La réalité, c'est que tout chirurgien cardiaque ne peut pas tout opérer. Comparé au Maghreb, il n'y avait pas une autonomie pour la chirurgie cardiaque pédiatrique. Eux, ils font venir des chirurgiens ou évacuent les cas les plus complexes. En France même, il y a des villes entières qui ne sont pas autonomes sur des cardiopathies de petits poids. D'où des évacuations sur Paris. Dakar est un carrefour où nous avons l'ambition de pouvoir développer un centre qui puisse faire ce travail. Avec des partenaires, c'est un travail de longue haleine et ça nécessite beaucoup d'investissements. Ceux qui sont opérés actuellement constituent moins de 5% de la demande. On n'est pas du tout sorti de l'auberge. Et il y a encore beaucoup de travail à faire.
Et ceux qui n'ont pas les moyens de se payer une opération ?
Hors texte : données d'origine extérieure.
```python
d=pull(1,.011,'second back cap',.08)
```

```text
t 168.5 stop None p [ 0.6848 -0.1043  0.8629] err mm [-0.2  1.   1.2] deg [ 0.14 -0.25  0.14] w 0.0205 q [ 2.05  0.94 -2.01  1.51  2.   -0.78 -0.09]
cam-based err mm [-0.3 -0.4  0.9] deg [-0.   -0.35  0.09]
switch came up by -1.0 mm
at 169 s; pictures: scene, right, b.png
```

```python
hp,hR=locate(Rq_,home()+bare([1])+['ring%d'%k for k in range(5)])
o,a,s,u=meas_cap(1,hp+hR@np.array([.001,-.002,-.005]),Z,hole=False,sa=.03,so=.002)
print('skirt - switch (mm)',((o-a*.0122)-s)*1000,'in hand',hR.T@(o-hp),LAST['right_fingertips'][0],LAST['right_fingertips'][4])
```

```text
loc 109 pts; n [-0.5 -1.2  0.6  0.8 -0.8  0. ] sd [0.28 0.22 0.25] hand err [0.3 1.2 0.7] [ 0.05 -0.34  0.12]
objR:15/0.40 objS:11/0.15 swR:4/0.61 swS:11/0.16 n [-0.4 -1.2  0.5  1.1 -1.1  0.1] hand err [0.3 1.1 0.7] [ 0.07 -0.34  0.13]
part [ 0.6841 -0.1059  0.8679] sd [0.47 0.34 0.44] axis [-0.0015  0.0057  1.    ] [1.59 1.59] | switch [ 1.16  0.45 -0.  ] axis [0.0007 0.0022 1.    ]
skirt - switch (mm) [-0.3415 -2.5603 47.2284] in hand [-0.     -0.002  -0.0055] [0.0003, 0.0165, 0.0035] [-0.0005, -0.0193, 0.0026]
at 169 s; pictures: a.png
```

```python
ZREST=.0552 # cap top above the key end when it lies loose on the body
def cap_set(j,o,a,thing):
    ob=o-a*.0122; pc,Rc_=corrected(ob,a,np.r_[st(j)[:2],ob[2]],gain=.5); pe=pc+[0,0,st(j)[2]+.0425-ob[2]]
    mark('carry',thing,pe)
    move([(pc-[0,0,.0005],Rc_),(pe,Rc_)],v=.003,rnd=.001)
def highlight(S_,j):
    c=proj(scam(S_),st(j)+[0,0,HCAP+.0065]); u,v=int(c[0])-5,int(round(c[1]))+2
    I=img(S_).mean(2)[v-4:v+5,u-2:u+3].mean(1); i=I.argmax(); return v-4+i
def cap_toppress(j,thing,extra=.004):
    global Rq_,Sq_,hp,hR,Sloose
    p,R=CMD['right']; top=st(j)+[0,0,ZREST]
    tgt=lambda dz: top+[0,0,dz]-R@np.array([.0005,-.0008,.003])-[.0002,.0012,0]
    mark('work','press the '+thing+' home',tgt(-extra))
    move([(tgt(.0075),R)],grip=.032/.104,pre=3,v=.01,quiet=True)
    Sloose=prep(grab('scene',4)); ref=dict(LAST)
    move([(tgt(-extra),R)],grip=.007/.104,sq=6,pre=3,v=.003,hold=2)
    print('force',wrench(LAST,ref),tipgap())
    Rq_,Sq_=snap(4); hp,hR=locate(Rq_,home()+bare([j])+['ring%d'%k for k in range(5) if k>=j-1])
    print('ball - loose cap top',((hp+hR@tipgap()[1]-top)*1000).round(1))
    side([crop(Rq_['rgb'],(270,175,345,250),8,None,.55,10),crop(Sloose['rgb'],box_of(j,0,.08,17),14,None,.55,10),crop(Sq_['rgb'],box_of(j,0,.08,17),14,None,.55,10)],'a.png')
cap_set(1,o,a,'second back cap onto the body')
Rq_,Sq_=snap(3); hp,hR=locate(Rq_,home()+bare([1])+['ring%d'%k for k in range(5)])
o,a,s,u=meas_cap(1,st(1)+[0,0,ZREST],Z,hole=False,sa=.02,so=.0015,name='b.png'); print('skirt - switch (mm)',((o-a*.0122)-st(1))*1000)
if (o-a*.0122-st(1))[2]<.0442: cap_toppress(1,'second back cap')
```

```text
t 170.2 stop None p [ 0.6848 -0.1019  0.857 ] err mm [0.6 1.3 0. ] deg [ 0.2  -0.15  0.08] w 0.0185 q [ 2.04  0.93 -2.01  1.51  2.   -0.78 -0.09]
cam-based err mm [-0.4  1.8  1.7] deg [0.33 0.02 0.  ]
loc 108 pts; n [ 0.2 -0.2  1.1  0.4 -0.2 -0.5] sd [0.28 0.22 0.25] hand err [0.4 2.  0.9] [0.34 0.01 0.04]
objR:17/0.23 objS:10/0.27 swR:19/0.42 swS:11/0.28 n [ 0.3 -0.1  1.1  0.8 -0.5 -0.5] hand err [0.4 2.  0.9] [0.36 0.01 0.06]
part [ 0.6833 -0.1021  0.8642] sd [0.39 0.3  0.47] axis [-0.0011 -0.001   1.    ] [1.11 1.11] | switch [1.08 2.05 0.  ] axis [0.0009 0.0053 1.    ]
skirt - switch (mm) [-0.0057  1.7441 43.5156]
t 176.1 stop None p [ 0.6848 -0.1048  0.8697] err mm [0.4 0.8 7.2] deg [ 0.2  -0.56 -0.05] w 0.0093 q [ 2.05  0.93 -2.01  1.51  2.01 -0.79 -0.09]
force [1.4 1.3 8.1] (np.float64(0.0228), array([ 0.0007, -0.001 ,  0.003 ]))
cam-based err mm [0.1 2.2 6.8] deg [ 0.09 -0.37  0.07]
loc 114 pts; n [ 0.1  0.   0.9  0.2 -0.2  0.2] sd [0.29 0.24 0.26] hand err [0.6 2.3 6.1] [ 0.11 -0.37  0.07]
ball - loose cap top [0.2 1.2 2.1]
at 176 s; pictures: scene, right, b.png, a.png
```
Leur cas se complique et souvent ils décèdent. Sauf si les organisations humanitaires les évacuent. Chaque année, on évacue des enfants, mais les humanitaires choisissent ceux qui correspondent à leurs critères, en particulier les moins chers et les moins compliqués. Donc on n'est pas autonome et il suffit d'avoir un enfant qui accède d'une mal formation pour s'en rendre compte. Nous sommes dans un dédale de problèmes. Du Maroc à l'Afrique du Sud, il n'y a que le Sénégal, ce qui veut dire qu'il y a un besoin de tous les pays qui nous entourent. C'est un centre qui a une ambition sous régionale.